1. 夜間飛行
「星の王子さま」で有名なサン・テグジュペリの作品。飛行機乗りだった当人にとっては、こちらこそまさに本職の小説でしょう。
過酷な任務に挑戦する男たちが時代の新境地を拓いていく様子。それが淡々とした筆致で、しかし、情熱的に叙述されるのは見事でした。
2. あらすじ
郵便飛行業の黎明期。いまだ夜間飛行が危険視され、その実施について議論があった時代。

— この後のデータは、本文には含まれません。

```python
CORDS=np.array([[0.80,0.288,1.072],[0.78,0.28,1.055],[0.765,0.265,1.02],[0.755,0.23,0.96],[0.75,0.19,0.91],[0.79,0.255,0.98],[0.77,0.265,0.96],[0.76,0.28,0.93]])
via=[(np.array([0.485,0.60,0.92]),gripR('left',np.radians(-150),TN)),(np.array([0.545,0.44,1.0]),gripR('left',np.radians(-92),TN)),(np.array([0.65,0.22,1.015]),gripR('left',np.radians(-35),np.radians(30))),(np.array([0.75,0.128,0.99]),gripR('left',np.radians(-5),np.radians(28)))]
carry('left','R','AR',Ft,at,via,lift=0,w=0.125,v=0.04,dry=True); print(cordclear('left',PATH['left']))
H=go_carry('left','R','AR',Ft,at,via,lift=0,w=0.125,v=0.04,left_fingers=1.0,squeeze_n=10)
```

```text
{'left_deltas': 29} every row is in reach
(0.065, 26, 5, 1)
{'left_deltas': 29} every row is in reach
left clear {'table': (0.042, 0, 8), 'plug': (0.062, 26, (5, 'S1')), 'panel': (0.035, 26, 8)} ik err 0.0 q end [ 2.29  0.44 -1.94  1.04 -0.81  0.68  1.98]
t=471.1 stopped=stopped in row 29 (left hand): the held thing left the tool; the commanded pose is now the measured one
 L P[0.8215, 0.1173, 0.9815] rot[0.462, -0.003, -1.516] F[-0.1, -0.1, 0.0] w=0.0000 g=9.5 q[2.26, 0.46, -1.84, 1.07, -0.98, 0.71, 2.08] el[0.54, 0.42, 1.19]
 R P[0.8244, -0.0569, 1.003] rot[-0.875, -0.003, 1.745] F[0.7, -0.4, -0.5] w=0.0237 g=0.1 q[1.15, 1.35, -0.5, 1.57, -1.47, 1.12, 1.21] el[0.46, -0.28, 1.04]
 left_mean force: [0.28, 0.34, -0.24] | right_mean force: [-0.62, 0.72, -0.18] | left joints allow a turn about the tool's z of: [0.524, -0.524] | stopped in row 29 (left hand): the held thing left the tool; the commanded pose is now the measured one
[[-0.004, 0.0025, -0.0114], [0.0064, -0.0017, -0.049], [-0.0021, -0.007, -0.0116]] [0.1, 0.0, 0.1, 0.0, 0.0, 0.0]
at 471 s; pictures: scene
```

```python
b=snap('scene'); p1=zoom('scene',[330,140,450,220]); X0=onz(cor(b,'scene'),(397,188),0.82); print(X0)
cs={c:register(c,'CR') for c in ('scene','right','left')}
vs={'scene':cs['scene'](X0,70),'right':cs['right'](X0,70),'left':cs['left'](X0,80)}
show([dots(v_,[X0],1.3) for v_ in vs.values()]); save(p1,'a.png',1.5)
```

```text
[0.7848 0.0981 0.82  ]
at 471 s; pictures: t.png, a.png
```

パタゴニアからブエノスアイレスに向かう一機の郵便機が嵐に突入してしまう。真っ暗な視界、途切れがちな地上からの連絡。
操縦士ファビアン、会社の支配人リヴィエール、リヴィエールの部下ロビノー。三者三様の長い夜が幕を開ける.......。
3. 感想
男たちの静かで熱い物語。その言葉がこれほど似合う作品もないでしょう。
より抑制的な「プロジェクトX」であり、その抑制がかえって溢れんばかりの人間性を際立たせています。
特に素晴らしいのが、飛行機からの情景描写と支配人リヴィエールの人物造形。
南米の豊かな自然や村落を見下ろす視線で描きながら、そこに孤高なパイロットの心情を絡める描き方はまさにサン・デグジュベリにしかできないものです。
そして、厳しくも確かな温かさを持ったリヴィエールの台詞もまた心に残ります。
「部下の者を愛したまえ。ただそれと彼らに知らさずに愛したまえ」
リヴィエールの独特な誠実さこそが、過酷な「夜」に対する勝利への秘訣なのです。